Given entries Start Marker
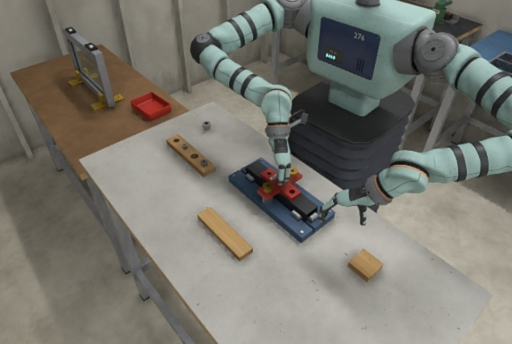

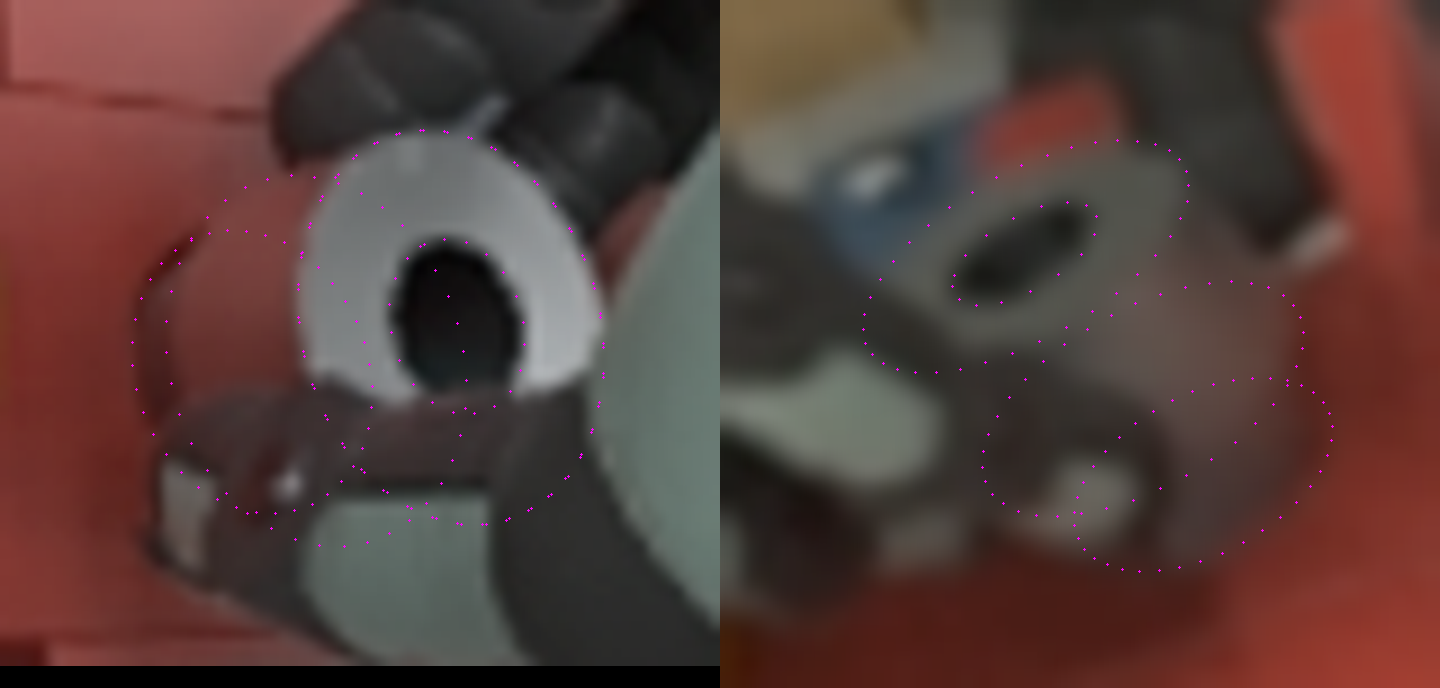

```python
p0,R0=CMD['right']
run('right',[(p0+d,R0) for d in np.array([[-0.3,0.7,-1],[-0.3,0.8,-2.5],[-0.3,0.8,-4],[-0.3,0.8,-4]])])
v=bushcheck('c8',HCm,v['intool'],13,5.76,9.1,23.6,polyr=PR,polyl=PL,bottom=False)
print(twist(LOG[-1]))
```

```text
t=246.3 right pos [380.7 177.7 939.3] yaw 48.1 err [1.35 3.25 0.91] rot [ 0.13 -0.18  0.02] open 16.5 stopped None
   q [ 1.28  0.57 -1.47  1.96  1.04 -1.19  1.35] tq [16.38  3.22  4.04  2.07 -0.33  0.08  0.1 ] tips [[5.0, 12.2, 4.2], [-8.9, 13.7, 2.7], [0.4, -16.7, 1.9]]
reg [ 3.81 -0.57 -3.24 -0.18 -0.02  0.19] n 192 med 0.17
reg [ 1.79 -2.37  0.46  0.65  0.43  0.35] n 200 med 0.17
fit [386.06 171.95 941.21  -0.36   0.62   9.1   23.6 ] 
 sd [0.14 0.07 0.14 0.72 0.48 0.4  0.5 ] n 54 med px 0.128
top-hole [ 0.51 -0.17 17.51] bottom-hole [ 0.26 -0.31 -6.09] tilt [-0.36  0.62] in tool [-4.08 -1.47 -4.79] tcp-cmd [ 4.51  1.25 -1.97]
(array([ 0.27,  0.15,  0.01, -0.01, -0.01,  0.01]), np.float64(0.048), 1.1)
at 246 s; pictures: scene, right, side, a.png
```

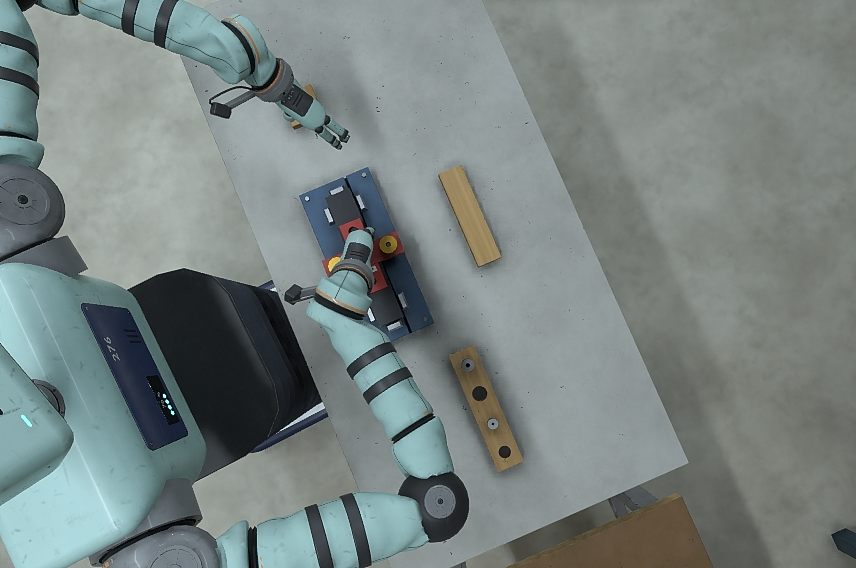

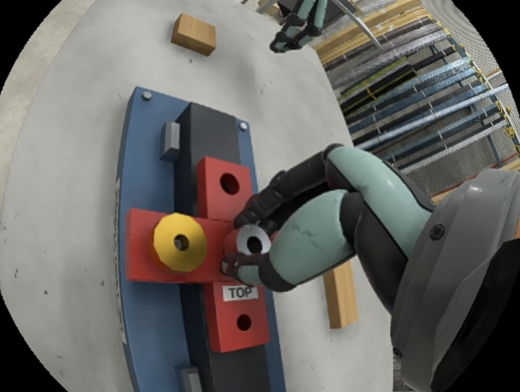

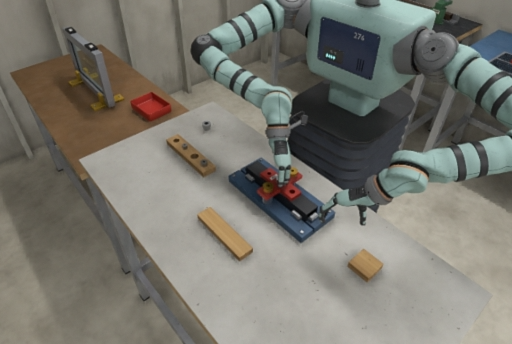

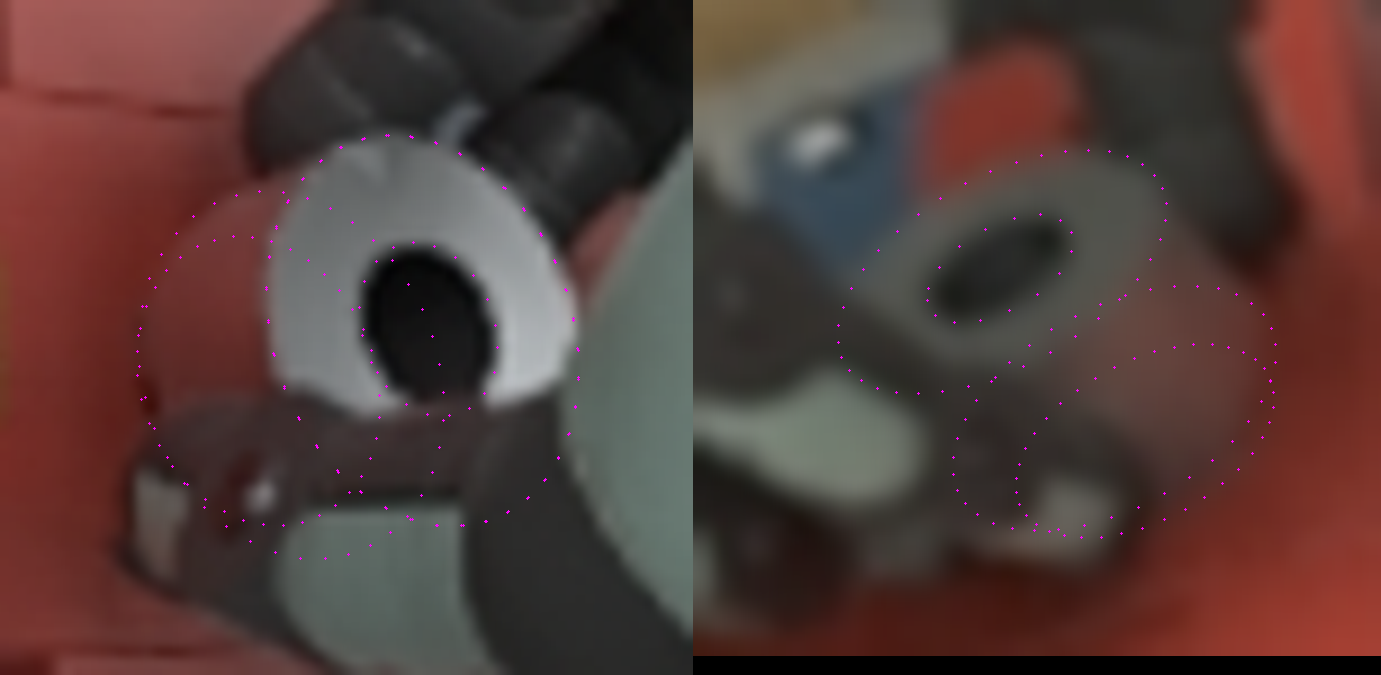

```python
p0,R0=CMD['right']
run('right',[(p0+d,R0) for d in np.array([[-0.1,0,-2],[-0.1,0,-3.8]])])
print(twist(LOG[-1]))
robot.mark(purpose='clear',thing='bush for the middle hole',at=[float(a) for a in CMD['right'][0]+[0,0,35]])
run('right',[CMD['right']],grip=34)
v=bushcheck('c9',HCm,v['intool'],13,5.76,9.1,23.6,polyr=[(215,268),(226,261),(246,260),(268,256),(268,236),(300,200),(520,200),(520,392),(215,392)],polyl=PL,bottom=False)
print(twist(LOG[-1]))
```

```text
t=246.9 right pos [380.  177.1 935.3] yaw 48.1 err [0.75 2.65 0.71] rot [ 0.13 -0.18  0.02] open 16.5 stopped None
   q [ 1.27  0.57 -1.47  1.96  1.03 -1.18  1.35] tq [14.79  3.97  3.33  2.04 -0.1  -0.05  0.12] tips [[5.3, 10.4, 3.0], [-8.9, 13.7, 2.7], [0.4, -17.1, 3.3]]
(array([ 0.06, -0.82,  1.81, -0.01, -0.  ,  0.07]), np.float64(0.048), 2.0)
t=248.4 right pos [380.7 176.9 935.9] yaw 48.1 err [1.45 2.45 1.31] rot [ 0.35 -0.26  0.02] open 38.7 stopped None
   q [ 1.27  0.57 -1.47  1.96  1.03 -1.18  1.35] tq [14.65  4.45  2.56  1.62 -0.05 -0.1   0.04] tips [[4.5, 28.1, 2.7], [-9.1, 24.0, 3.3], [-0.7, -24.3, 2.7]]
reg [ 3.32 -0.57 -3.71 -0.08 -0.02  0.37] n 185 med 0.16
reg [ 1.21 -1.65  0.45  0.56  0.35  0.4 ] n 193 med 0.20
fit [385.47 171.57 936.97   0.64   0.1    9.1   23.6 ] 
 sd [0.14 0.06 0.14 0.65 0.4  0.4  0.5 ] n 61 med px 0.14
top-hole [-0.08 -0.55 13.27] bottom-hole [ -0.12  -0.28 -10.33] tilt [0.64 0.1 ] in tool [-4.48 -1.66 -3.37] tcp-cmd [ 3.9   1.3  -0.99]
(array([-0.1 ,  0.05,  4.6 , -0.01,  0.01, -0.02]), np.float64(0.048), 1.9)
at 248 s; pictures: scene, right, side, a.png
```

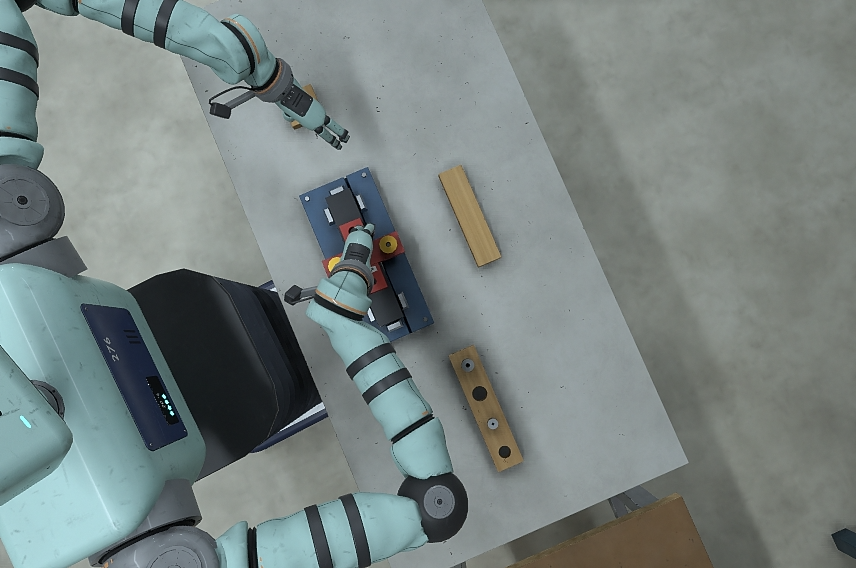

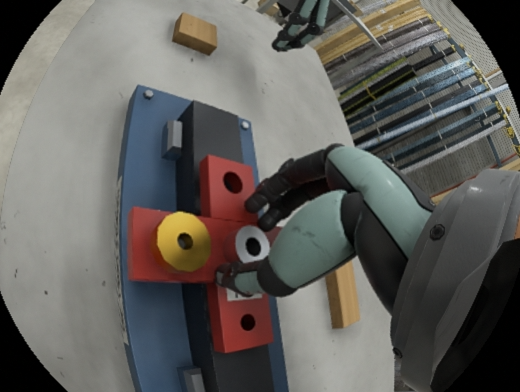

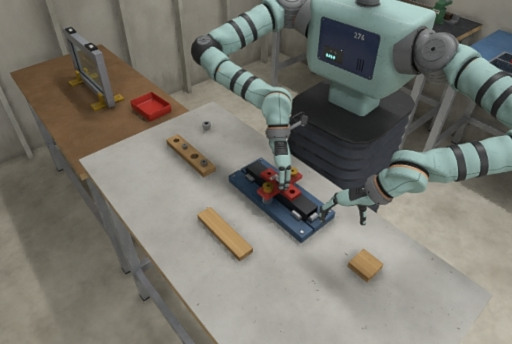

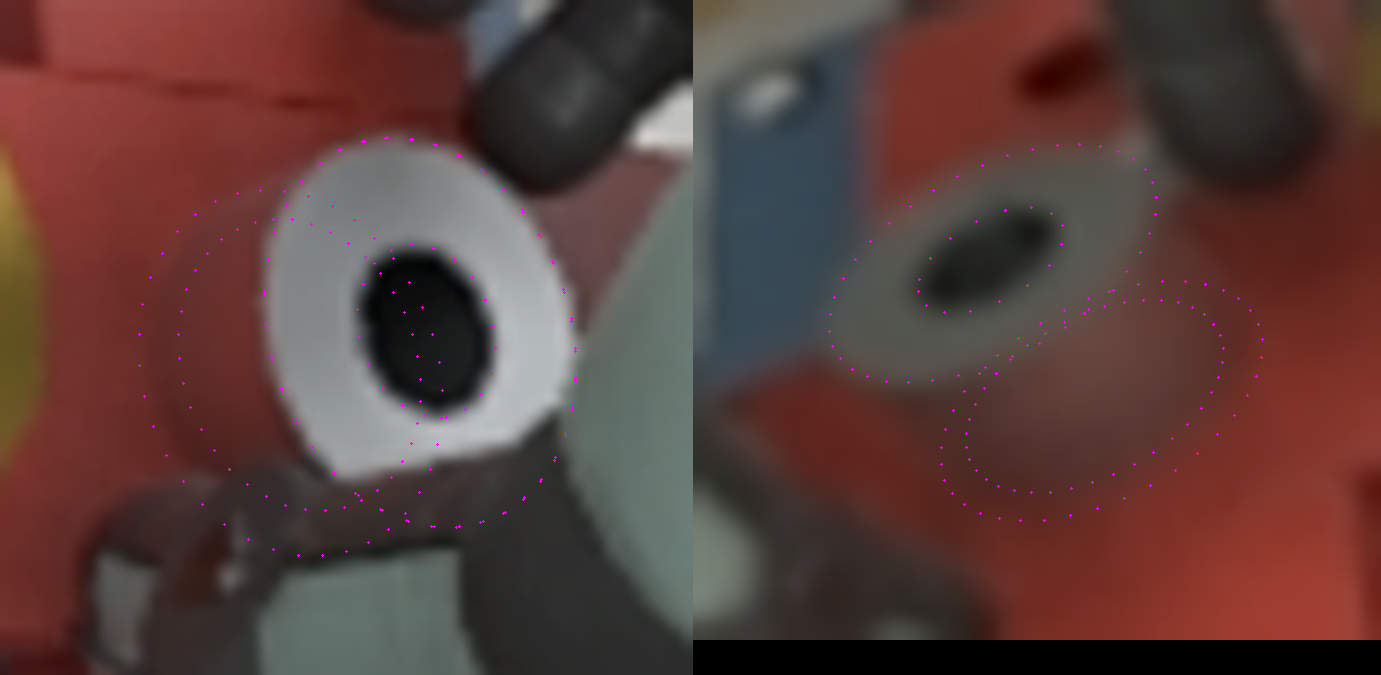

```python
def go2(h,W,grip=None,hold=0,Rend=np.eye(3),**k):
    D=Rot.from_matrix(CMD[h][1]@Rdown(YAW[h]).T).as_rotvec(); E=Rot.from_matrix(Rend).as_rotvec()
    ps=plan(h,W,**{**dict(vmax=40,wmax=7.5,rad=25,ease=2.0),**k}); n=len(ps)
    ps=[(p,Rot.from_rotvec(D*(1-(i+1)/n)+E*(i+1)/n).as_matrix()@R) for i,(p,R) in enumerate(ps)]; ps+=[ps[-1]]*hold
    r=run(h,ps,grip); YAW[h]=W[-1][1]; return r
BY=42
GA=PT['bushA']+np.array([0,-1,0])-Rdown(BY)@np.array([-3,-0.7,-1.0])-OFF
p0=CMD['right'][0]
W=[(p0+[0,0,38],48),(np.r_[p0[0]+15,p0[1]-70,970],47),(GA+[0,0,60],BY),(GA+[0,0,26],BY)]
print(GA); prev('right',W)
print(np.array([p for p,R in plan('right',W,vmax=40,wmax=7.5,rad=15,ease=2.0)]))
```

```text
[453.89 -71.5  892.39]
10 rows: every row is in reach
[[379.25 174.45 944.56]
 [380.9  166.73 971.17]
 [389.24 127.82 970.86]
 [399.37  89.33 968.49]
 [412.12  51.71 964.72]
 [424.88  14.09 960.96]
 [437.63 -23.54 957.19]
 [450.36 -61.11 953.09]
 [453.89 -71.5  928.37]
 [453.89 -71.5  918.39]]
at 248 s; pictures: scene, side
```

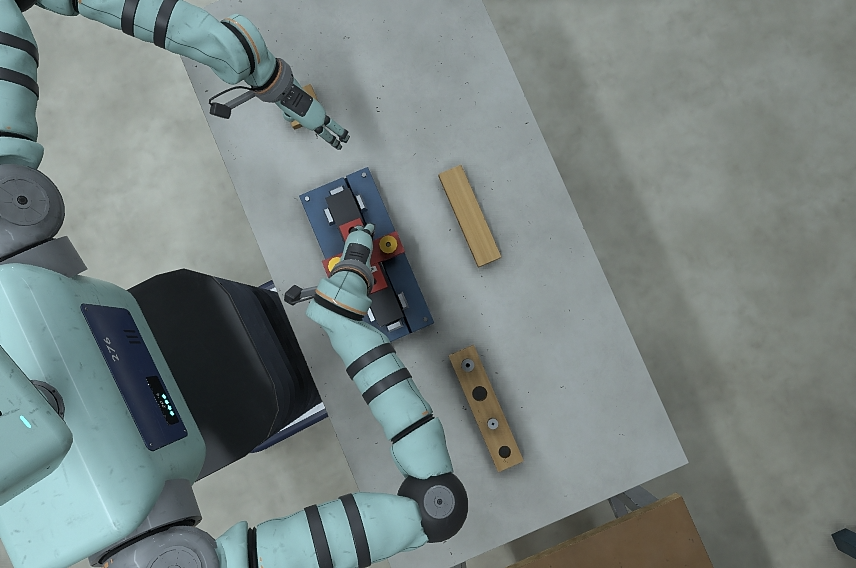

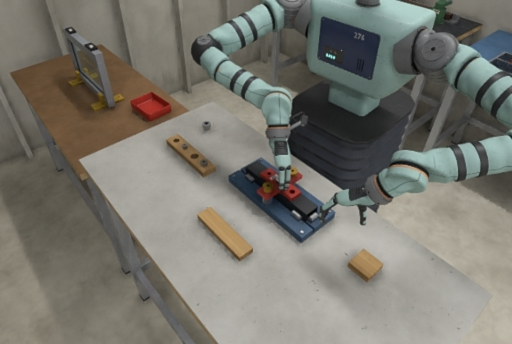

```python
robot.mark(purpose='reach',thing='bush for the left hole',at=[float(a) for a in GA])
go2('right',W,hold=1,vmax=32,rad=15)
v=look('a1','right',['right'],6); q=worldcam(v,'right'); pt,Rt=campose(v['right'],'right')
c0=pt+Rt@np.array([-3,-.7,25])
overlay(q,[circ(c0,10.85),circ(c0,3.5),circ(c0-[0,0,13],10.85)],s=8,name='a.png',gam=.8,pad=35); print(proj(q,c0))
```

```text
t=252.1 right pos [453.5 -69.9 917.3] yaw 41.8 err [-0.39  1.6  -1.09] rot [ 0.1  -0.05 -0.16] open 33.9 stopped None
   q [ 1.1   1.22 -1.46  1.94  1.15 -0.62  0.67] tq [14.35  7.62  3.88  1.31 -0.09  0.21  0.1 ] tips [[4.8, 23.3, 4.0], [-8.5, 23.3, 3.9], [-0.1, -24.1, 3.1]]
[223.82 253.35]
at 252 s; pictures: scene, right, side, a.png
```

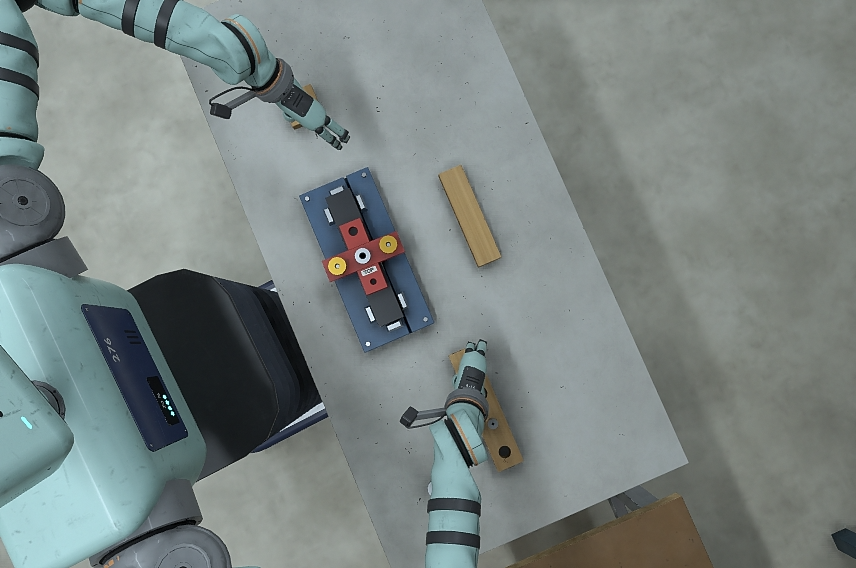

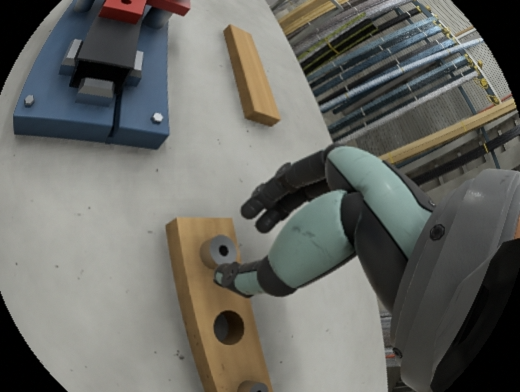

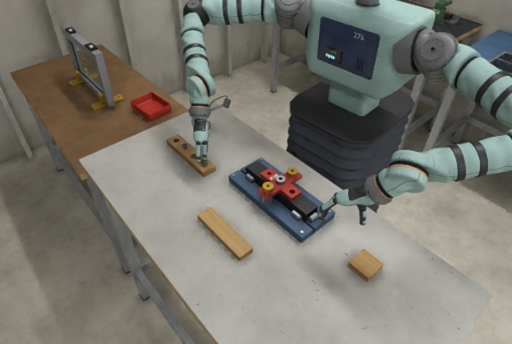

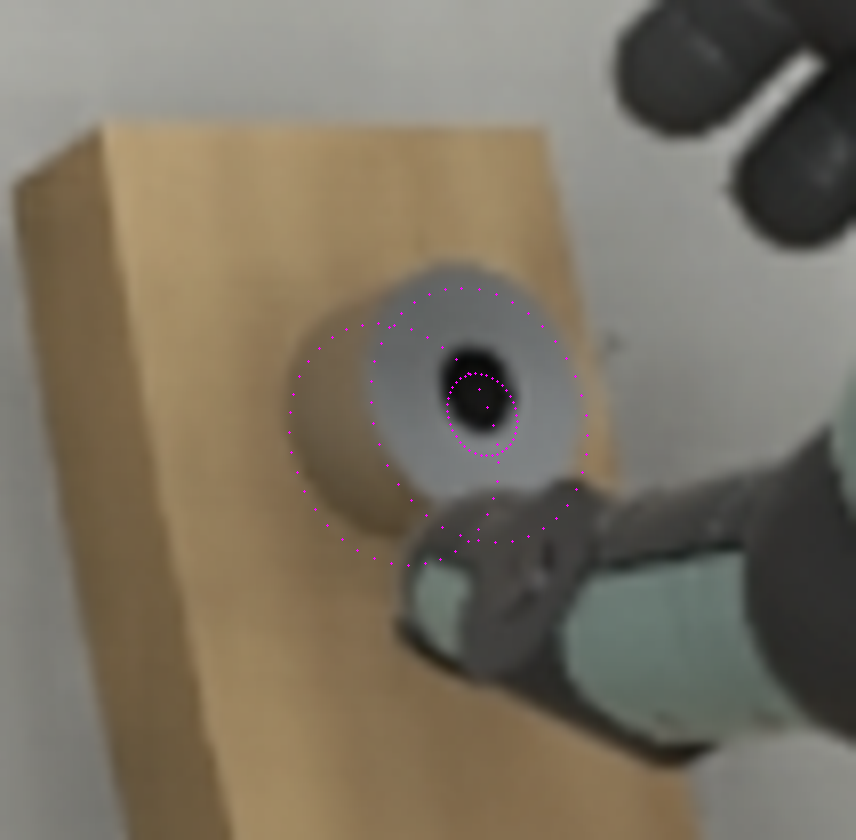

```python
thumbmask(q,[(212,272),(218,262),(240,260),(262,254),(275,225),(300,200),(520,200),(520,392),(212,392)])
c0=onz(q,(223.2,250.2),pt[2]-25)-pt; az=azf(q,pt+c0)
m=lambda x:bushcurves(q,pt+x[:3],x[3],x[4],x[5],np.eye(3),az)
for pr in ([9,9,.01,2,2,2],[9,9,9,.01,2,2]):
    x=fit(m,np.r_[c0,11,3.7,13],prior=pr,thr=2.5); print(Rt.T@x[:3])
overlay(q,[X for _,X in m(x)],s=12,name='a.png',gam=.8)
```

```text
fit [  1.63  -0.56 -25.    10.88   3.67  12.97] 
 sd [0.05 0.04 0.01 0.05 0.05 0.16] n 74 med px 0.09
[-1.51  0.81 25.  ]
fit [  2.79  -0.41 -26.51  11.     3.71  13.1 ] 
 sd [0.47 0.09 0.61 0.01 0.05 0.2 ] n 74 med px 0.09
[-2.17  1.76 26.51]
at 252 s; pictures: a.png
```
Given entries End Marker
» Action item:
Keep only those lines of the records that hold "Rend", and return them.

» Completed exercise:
def go2(h,W,grip=None,hold=0,Rend=np.eye(3),**k):
    D=Rot.from_matrix(CMD[h][1]@Rdown(YAW[h]).T).as_rotvec(); E=Rot.from_matrix(Rend).as_rotvec()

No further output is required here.